Le temps de vider notre carte cashless et c’est parti pour la grande messe de clôture de fin de festival. Face à l’annulation last minute de THE AVALANCHES, les programmateurs ont eu la bonne idée de dégainer JAGWAR MA. Le trio australien fait parler de lui en ce moment puisque leur second album se profile à la rentrée. Si ce set prend quelques minutes à s’envoler, l’énergie communicative du groupe ne tardera pas longtemps à faire effet. Sous une débauche de lumière, les tubes s’enchaînent parfaitement, nous sortant le récent « OB1 » histoire de bien nous faire remuer, ou allongeant sur plus de dix minutes l’hymne « Come and Save me ». Le résultat est là : le public n’a pas prématurément déserté le Fort de Saint-Père mais savoure bien la fête. Pour nous, il est l’heure de s’éclipser, on s’éloigne doucement de la scène en savourant les derniers instants et l’ambiance si particulière de la Route du Rock.

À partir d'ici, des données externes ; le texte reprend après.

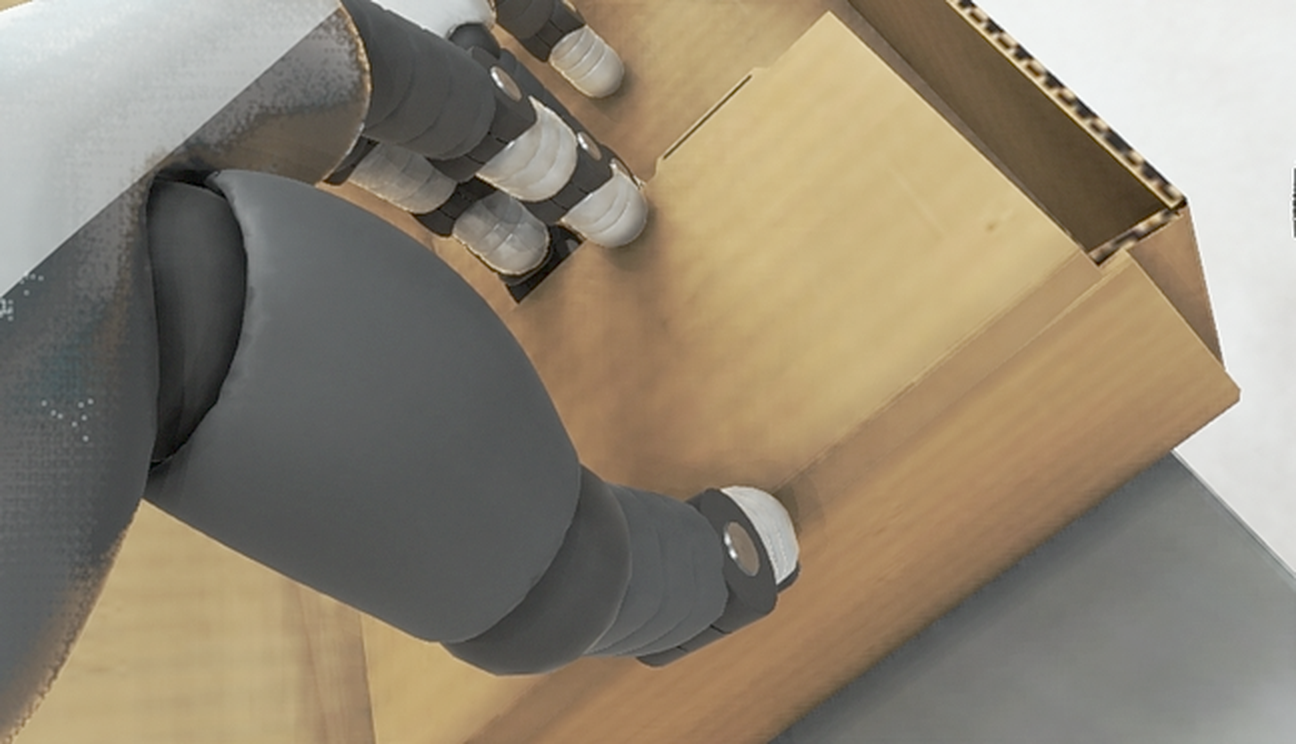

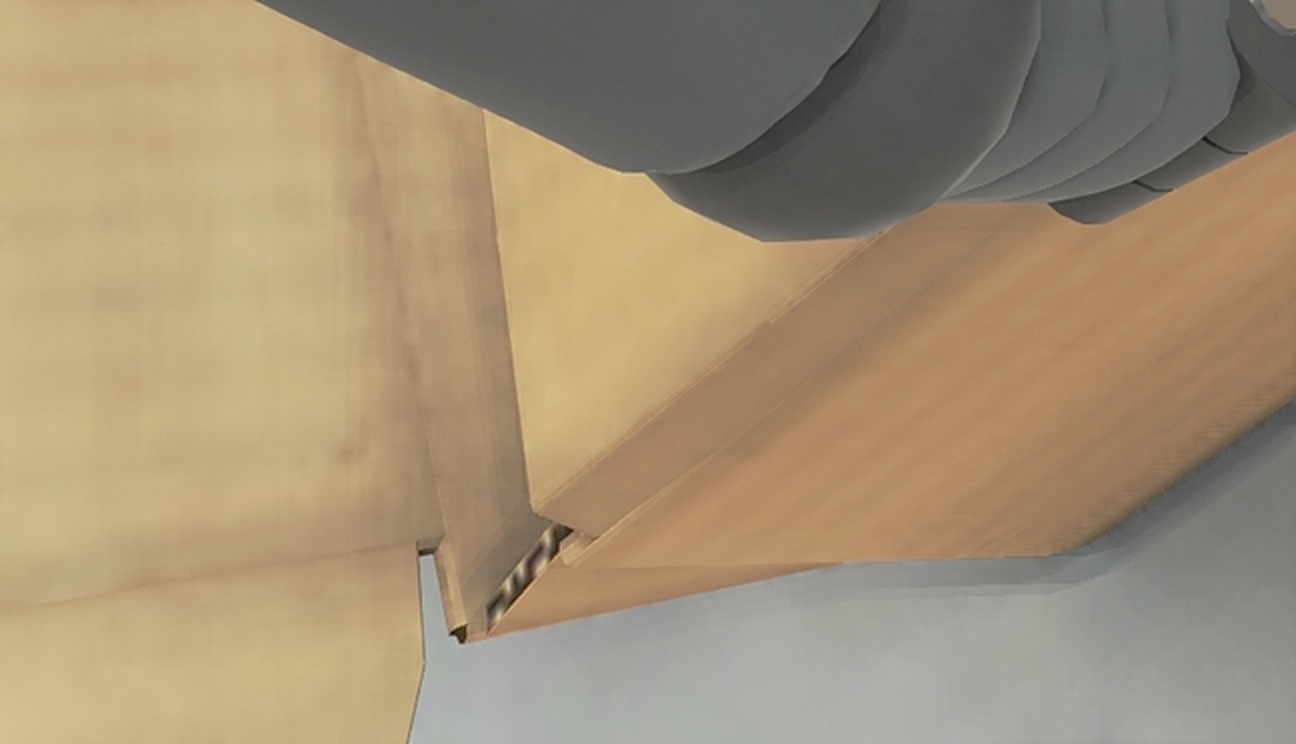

Cette année, on a croisé des bidasses fusil à la main, patrouillant au milieux des festivaliers et dynamitant un peu notre vision d’Eden. Une sensation bien curieuse quoique rassurante, à laquelle il faudra s’habituer… Ça ne nous aura pas empêché de profiter de trois jours de fête, à retrouver avec plaisir toutes ces têtes connues, profiter de l’air breton en trinquant fièrement à cette musique qui nous rassemble. Les années passent et la Route Du Rock est toujours aussi belle.